Ausreisepflichtige Ausländer sollen bis zu ihrer Abschiebung möglicherweise in Limburg festgehalten werden.

Jugendarrestanstalt
Sollen abgelehnte Asylbewerber in Abschiebehaft? Das ist durchaus umstritten. Foto: Rolf Oeser

Hessen stellt sich auf eine zunehmende Zahl von Abschiebungen ein. Das Land plant, eine eigene Abschiebehaftanstalt einzurichten. Auf eine entsprechende Anfrage der FDP antwortete Innenminister Peter Beuth (CDU), dies sei in Anbetracht der hohen Flüchtlingszahlen von 2015 und 2016, „der steigenden Zahl ausreisepflichtiger Personen und der zunehmend geringer werdenden zur Verfügung stehenden Kapazitäten“ in anderen Bundesländern geboten.

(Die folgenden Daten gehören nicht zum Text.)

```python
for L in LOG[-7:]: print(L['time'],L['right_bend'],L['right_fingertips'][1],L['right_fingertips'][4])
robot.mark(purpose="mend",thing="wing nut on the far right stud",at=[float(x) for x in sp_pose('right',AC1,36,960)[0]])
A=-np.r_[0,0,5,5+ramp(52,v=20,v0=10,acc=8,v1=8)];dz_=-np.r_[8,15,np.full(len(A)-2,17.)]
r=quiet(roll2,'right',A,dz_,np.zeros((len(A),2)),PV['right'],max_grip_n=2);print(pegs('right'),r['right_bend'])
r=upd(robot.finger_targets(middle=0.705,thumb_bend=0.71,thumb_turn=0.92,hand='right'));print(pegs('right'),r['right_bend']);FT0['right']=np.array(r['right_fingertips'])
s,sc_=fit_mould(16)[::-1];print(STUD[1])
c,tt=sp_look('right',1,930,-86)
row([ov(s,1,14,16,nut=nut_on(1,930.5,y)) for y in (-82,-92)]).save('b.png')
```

Die neue Anstalt muss sich nach der EU-Rechtsprechung von einem Gefängnis unterscheiden, da der Freiheitsentzug keine Strafe darstellt, sondern nur die Abschiebung sicherstellen soll. So dürfen die betroffenen Ausländer nicht gemeinsam mit Strafhäftlingen einsitzen. Bisher werden Abschiebehäftlinge aus Hessen in der Regel im rheinland-pfälzischen Ingelheim untergebracht, teilweise auch in Büren (Nordrhein-Westfalen). In Ingelheim sitzen nach Angaben des hessischen Innenministeriums neun Personen aus Hessen ein.

Der Bedarf wird aber als so hoch eingeschätzt, dass eine eigene hessische Einrichtung gebraucht wird. „Zu diesem Zweck werden derzeit verschiedene Standorte und Übergangslösungen einer gründlichen Umsetzungsprüfung unterzogen“, sagt René Brosius, der Sprecher von Justizministerin Eva Kühne-Hörmann (CDU). Eine Entscheidung werde „rechtzeitig“ fallen.

Die Regierung erwägt, das Gefängnis in Limburg künftig für die Abschiebehaft zu nutzen. Das würde bedeuten, dass dort keine Untersuchungshäftlinge und Strafgefangenen mehr inhaftiert werden könnten. In dieser Woche besuchte Kühne-Hörmann die Limburger Anstalt, um das Personal über die Überlegungen zu informieren. Es sei aber noch keine Entscheidung für oder gegen bestimmte Standorte gefallen, betont das Ministerium.

Der Bund der Strafvollzugsbediensteten (BSBD) Hessen geht dennoch davon aus, dass die Regierung Limburg bereits ausgewählt habe. „Damit wird der westhessische Justizstandort Limburg faktisch aufgegeben werden“, fürchtet die Landesvorsitzende Birgit Kannegießer. Es erschließe sich ihr nicht, warum gerade die Justizvollzugsanstalt Limburg „mit ihrer Lage mitten in der Stadt und rund 90 Kilometer vom Flughafen Frankfurt entfernt“ ausgesucht worden sei.

Der Hessische Flüchtlingsrat spricht sich generell gegen Abschiebehaft aus und lehnt daher eine eigene Einrichtung in Hessen ab. „Das sind Leute, die eigentlich keine Straftaten begangen haben“, betont Flüchtlingsrats-Sprecher Timmo Scherenberg. Notwendig seien Alternativen zur Abschiebehaft, die in Meldeauflagen bestehen könnten. Haft sei schließlich „das letzte Mittel, das der Rechtsstaat kennt“, und dürfe daher nur bei Straftätern verhängt werden, sagt Scherenberg.